Elafibranor

Clinical data
- Pronunciation: /ˌɛləˈfɪbrənɔːr/ EL-ə-FIB-rə-nor
- Trade names: Iqirvo
- Other names: GFT505, SureCN815512
- AHFS/Drugs.com: Monograph
- MedlinePlus: a624039
- License data: US DailyMed: Elafibranor;
- Routes of administration: By mouth
- Drug class: Antihyperlipidemic
- ATC code: A05AX06 (WHO) ;

Legal status
- Legal status: AU: S4 (Prescription only); CA: ℞-only; US: ℞-only; EU: Rx-only;

Identifiers
- IUPAC name 2-[2,6 Dimethyl-4-[3-[4-(methylthio)phenyl]-3-oxo-1(E)-propenyl]phenoxyl]-2-methylpropanoic acid;
- CAS Number: 923978-27-2;
- PubChem CID: 9864881;
- DrugBank: DB05187;
- ChemSpider: 8040573;
- UNII: 2J3H5C81A5;
- KEGG: D11208;
- ChEMBL: ChEMBL3707395;
- PDB ligand: MUO (PDBe, RCSB PDB);
- CompTox Dashboard (EPA): DTXSID601045330 ;

Chemical and physical data
- Formula: C_{22}H_{24}O_{4}S
- Molar mass: 384.49 g·mol^{−1}
- 3D model (JSmol): Interactive image;
- SMILES O=C(O)C(Oc1c(cc(cc1C)\C=C\C(=O)c2ccc(SC)cc2)C)(C)C;
- InChI InChI=1S/C22H24O4S/c1-14-12-16(13-15(2)20(14)26-22(3,4)21(24)25)6-11-19(23)17-7-9-18(27-5)10-8-17/h6-13H,1-5H3,(H,24,25)/b11-6+; Key:AFLFKFHDSCQHOL-IZZDOVSWSA-N;

= Elafibranor =

Chemical compound

Elafibranor, sold under the brand name Iqirvo, is a medication used for the treatment of primary biliary cholangitis.

Elafibranor is a dual PPARα/δ agonist. Elafibranor and its main active metabolite GFT1007 are peroxisome proliferator-activated receptor (PPAR) agonists, both of which activate PPAR-alpha, PPAR-gamma, and PPAR-delta in vitro.

In June 2024, the US Food and Drug Administration (FDA) granted accelerated approval to elafibranor. The FDA considers it to be a first-in-class medication.

== Medical uses ==
Elafibranor is indicated for the treatment of primary biliary cholangitis in combination with ursodeoxycholic acid in adults who have an inadequate response to ursodeoxycholic acid, or as monotherapy in people unable to tolerate ursodeoxycholic acid.

== Adverse effects ==
The most common adverse reactions include weight gain, diarrhea, abdominal pain, nausea, vomiting, arthralgia, constipation, muscle injury, fracture, gastroesophageal reflux disease, dry mouth, weight loss, and rash.

== History ==
In 2019, the US Food and Drug Administration (FDA) granted elafibranor breakthrough therapy designation, based on phase II data, for the treatment of primary biliary cholangitis in adults 18 and older with inadequate response to ursodeoxycholic acid (UDCA). The designation was granted to Genfit.

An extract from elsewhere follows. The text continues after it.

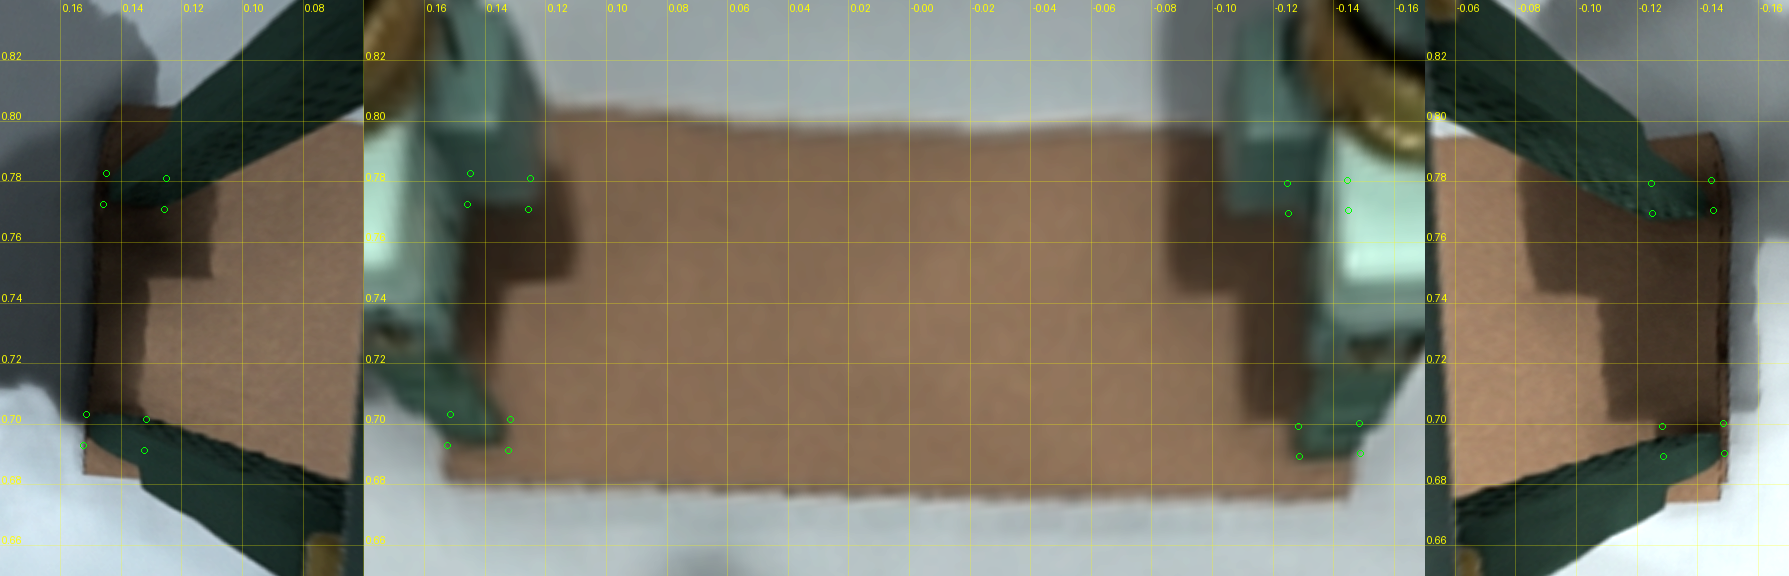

In June 2024, the US FDA granted accelerated approval to elafibranor. The approval was based on positive phase III ELATIVE trial data. The designation was granted to Ipsen.

== Society and culture ==
=== Legal status ===
In July 2024, the Committee for Medicinal Products for Human Use (CHMP) of the European Medicines Agency adopted a positive opinion, recommending the granting of a conditional marketing authorization for the medicinal product Iqirvo, intended for the treatment of primary biliary cholangitis (PBC). The applicant for this medicinal product is Ipsen Pharma. Elafibranor was authorized for medical use in the European Union in September 2024.

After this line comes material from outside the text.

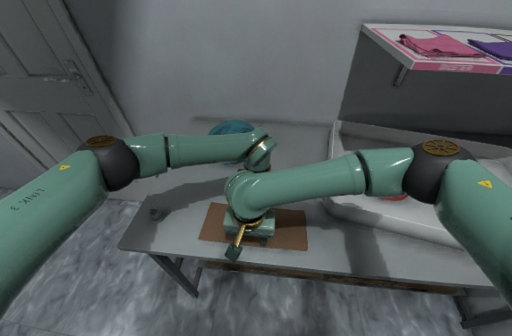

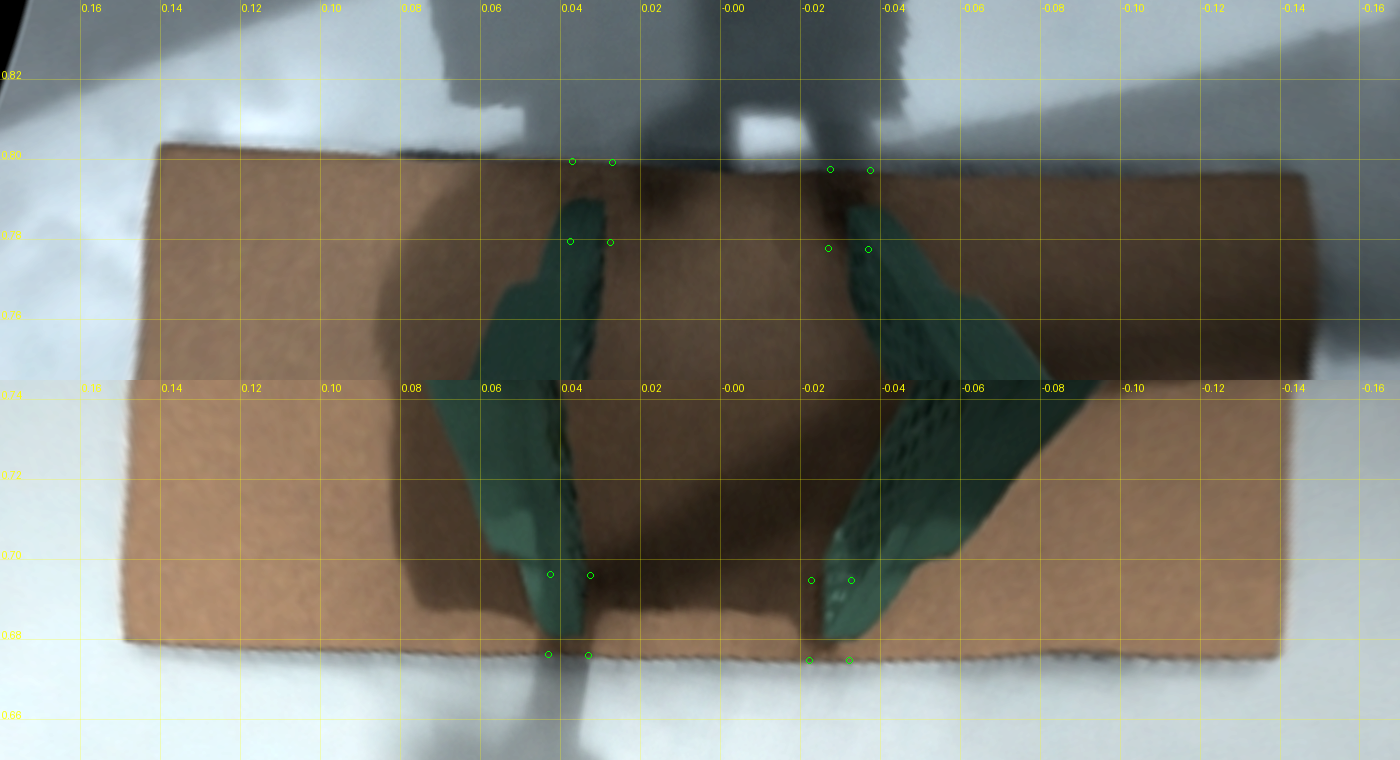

In October 2024, the National Institute for Health and Care Excellence (NICE) adopted a recommendation for elafibranor for the treatment of adults with the primary biliary cholangitis based results from the phase 3 ELATIVE trial, in which 51% of patients receiving elafibranor in combination with ursodeoxycholic acid achieved a cholestasis response at week 52, compared to 4% of those in the placebo plus ursodeoxycholic acid group.

=== Names ===
Elafibranor is the international nonproprietary name.

Elafibranor is sold under the brand name Iqirvo.

== Research ==
Elafibranor is being studied and developed by Genfit for the treatment of endocrine and metabolic diseases such as type 2 diabetes, dyslipidemia, and metabolic dysfunction–associated steatohepatitis.